Any advice greatly appreciated.
 
My basket at OcUK:

Total: £1,416.86 (includes delivery: £11.98)​
So put all your items together to get an idea on price...the asus card same price as the FE card...​
my thoughts​
nothing wrong with any of it​
215 case old now..much prefer the 216 which was the replacement, and the 217 just been shown at computex, which looks good too...there's actually quite a lot of new cases, and a buch coming in around the £80 mark...can thank phanteks for that i think
mobob is pciegen4 for both cpu and gpu...you could go for something like the tuf gaming b650 wifi...that'll give you pcie5 for the nvme, and cheaper, or the asus b650e-f which is pcie5 for both gpu and nvme for little more
7600x...nothing wrong, 7600 cheaper and enable pbo and get similar performance...new 9600x cpu released next month...would wait for reviews/price..might impact 7600x prices
can get 6000c30 ram for the same price
rm750x psu is good...but it's atx2.0 only, not 3.0...doesn't come with a native cable so you'll have to buy that seperateley to plug into the 4000 series card..if going nvidia, i'd look at a atx3.0 psu
crucial...can get faster ssd for similar money, or drop to something like the 2tb SN580 for £104
4070 for £530...get the 4070super for £550...it's about 16% faster for not a lot more or go with amd 7900gre(if you do that, uses standard power connections so rm750x will be fine)

I'd def wait till new releases of cpu's etc...might shake up prices a bit​
 
My basket at OcUK:

Total: £1,416.86 (includes delivery: £11.98)​
So put all your items together to get an idea on price...the asus card same price as the FE card...​
my thoughts​
nothing wrong with any of it​
215 case old now..much prefer the 216 which was the replacement, and the 217 just been shown at computex, which looks good too...there's actually quite a lot of new cases, and a buch coming in around the £80 mark...can thank phanteks for that i think​
mobob is pciegen4 for both cpu and gpu...you could go for something like the tuf gaming b650 wifi...that'll give you pcie5 for the nvme, and cheaper, or the asus b650e-f which is pcie5 for both gpu and nvme for little more​
7600x...nothing wrong, 7600 cheaper and enable pbo and get similar performance...new 9600x cpu released next month...would wait for reviews/price..might impact 7600x prices​
can get 6000c30 ram for the same price​
rm750x psu is good...but it's atx2.0 only, not 3.0...doesn't come with a native cable so you'll have to buy that seperateley to plug into the 4000 series card..if going nvidia, i'd look at a atx3.0 psu​
crucial...can get faster ssd for similar money, or drop to something like the 2tb SN580 for £104​
4070 for £530...get the 4070super for £550...it's about 16% faster for not a lot more or go with amd 7900gre(if you do that, uses standard power connections so rm750x will be fine)​
I'd def wait till new releases of cpu's etc...might shake up prices a bit​


Wow, thanks for all that.

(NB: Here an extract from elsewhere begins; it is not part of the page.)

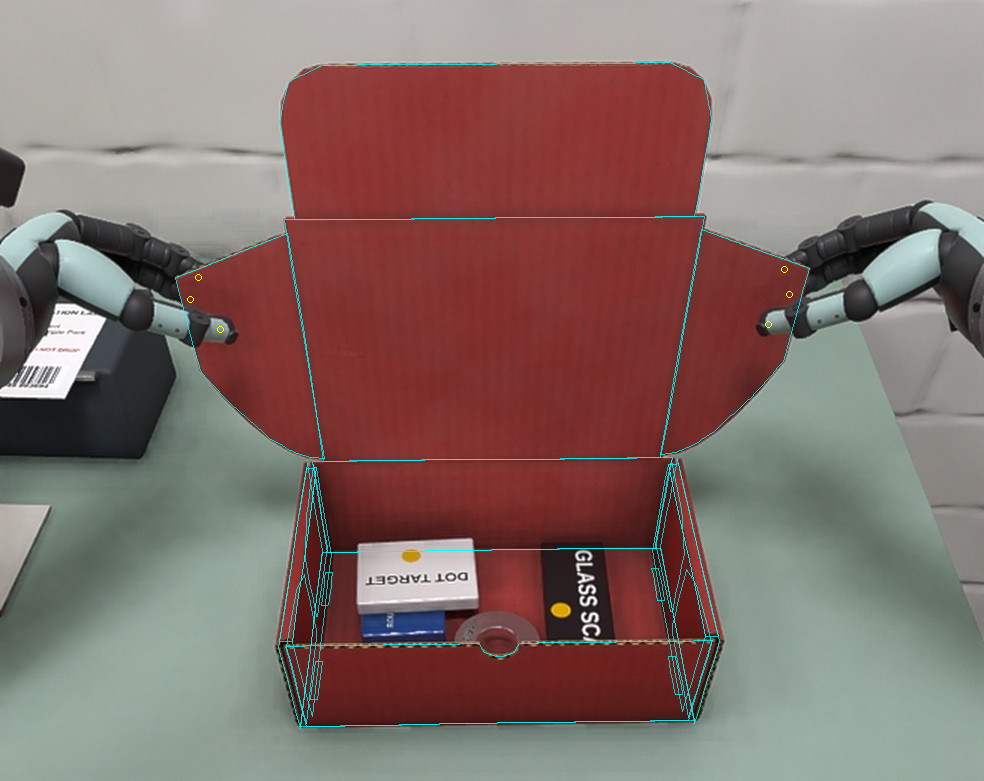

I didn't even know about ATX 3.0 with the PSU, so I'm glad I posted! Great to know about the RAM as well. What's PBO, is that a form of undervolting or something? I currently undervolt my RTX 3060 Ti FE, but not the 5600X CPU (I don't think, maybe I am because I remember doing something in BIOS! lol)

I liked the idea of the fan option at the rear to help pull the GPU heat out, I currently have a similar custom setup at the moment, except that the fan is in front of the GPU pushing the hot air out. But it's not a deal breaker, other than price are there any advantages to the Phantek over the Lian-Li?

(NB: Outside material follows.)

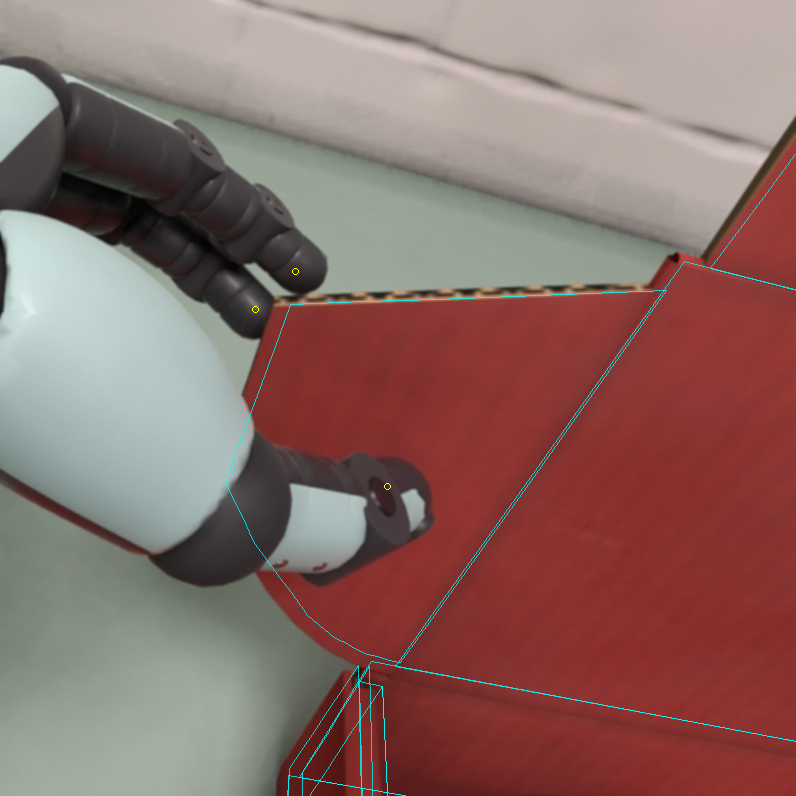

I'm not a fan of WD, have a few failures in the past with HDD but I don't know what their M.2 are like. I've never had issues with Crucial drives though, I would probably stick with it for the sake of a tenner.

Are Zotac any good? I've got Palit ones in the past and they weren't good, which is why I've ended up going down the FE route.

Thanks again.



What do you use the PC for?

What are you upgrading from?

I'm upgrading from a 5600X, X570 Tomahawk MB, RTX 3060 Ti FE, RM750x PSU, 32GB DDR4 RAM, similar M.2 SDD but only 1GB.

I run a super widescreen monitor at 4k for desktop apps, but PC gaming is not overly intensive. However, I do game with PCVR on the Quest 3. I've got a dedicated TUF Gaming AX5400 router for it, so now looking at the computer side of things.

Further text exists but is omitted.